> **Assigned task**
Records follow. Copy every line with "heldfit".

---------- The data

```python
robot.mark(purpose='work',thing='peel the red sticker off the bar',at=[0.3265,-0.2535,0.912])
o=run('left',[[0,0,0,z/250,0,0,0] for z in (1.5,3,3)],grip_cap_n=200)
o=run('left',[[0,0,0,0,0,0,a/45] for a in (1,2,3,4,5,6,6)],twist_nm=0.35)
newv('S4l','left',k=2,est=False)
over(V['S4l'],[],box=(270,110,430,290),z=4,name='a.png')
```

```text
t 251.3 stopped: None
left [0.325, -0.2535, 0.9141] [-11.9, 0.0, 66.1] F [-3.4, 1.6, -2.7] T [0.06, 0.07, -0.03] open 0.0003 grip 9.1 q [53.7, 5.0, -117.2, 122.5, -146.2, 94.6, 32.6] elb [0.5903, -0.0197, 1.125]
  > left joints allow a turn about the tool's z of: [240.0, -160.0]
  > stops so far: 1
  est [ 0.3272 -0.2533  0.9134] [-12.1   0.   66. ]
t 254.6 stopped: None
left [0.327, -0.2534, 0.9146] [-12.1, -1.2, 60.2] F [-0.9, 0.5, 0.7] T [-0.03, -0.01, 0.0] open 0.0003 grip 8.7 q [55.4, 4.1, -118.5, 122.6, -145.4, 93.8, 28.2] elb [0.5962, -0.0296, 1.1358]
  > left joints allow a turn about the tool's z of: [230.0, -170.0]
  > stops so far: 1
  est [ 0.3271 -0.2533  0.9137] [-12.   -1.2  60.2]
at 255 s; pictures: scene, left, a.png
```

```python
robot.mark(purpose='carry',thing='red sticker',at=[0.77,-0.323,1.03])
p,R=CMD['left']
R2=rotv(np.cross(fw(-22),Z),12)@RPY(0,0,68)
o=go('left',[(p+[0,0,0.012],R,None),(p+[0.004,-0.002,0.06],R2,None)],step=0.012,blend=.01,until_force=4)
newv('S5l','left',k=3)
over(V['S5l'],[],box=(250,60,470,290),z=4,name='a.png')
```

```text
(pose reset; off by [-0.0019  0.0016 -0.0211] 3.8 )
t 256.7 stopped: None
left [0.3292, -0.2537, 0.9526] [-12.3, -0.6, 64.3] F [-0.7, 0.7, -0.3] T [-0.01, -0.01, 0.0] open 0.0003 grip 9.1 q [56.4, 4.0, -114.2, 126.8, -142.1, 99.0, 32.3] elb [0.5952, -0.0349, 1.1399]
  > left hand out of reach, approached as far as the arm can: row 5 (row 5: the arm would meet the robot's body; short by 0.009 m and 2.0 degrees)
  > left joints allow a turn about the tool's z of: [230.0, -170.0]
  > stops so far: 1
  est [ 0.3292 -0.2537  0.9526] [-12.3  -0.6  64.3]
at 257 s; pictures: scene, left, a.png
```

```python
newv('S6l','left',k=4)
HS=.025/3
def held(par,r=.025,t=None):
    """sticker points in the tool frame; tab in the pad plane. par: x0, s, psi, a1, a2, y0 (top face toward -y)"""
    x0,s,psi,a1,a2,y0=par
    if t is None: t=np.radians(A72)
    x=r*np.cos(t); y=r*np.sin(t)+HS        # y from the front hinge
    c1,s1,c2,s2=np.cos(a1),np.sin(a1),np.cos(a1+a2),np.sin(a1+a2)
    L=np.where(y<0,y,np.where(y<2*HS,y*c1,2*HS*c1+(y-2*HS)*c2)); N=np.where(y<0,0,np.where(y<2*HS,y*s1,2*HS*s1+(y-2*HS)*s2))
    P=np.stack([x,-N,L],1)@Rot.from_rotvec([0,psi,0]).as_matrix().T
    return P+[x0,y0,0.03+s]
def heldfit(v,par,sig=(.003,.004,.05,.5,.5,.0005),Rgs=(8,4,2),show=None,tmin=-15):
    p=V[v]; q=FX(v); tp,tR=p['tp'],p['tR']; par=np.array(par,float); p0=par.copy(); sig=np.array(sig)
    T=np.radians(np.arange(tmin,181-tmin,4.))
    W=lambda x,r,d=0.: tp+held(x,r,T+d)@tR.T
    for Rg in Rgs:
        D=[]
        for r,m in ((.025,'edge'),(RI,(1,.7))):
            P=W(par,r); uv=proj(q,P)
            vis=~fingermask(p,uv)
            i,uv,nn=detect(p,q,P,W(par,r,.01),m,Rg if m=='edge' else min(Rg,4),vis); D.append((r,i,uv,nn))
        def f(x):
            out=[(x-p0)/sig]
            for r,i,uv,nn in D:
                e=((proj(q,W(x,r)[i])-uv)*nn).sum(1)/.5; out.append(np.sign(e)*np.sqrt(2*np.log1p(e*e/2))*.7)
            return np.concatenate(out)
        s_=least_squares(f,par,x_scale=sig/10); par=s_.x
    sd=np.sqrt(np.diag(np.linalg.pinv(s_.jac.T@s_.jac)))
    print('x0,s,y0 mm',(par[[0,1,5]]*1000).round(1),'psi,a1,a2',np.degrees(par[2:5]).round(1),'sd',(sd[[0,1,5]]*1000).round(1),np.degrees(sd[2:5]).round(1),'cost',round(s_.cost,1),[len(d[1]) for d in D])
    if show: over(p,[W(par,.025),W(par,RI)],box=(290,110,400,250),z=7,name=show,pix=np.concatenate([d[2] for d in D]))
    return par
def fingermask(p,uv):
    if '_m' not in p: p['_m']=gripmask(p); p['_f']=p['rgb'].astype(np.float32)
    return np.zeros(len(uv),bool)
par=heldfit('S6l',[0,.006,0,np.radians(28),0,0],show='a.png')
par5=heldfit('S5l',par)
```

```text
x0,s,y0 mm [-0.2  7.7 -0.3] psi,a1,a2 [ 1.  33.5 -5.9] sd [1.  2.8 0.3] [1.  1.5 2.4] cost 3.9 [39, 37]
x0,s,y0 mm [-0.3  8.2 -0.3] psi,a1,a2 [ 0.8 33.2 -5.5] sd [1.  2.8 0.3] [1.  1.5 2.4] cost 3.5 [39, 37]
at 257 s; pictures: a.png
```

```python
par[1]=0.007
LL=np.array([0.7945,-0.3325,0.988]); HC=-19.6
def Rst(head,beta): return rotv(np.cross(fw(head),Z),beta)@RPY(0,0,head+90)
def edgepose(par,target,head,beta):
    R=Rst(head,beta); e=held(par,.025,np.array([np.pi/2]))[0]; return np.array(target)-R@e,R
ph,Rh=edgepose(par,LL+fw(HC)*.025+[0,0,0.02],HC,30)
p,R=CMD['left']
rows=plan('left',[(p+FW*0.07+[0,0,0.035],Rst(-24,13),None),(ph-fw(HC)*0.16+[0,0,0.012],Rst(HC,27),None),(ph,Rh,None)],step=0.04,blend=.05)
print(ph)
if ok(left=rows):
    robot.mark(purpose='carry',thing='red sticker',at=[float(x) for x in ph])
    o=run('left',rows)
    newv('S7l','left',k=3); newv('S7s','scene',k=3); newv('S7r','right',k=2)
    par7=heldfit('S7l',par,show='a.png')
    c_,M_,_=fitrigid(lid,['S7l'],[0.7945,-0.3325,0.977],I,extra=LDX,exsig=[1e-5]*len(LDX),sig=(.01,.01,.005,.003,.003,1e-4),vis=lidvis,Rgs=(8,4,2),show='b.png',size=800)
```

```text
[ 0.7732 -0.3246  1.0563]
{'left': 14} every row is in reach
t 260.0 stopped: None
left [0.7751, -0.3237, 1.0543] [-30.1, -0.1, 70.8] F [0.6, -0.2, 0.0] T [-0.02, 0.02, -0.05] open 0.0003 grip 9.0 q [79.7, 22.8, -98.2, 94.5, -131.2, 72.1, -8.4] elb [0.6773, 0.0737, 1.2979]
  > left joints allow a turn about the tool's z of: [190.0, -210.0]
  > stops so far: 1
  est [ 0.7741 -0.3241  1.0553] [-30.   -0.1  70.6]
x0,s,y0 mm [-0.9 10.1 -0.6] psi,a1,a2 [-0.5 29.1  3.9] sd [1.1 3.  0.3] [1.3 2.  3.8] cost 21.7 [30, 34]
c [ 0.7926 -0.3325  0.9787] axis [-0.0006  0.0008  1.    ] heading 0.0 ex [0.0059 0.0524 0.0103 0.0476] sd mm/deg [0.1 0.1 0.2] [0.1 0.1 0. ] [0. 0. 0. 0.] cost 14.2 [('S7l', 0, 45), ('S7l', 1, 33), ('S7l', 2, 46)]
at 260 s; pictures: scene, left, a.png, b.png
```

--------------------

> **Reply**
def heldfit(v,par,sig=(.003,.004,.05,.5,.5,.0005),Rgs=(8,4,2),show=None,tmin=-15):
par=heldfit('S6l',[0,.006,0,np.radians(28),0,0],show='a.png')
par5=heldfit('S5l',par)
    par7=heldfit('S7l',par,show='a.png')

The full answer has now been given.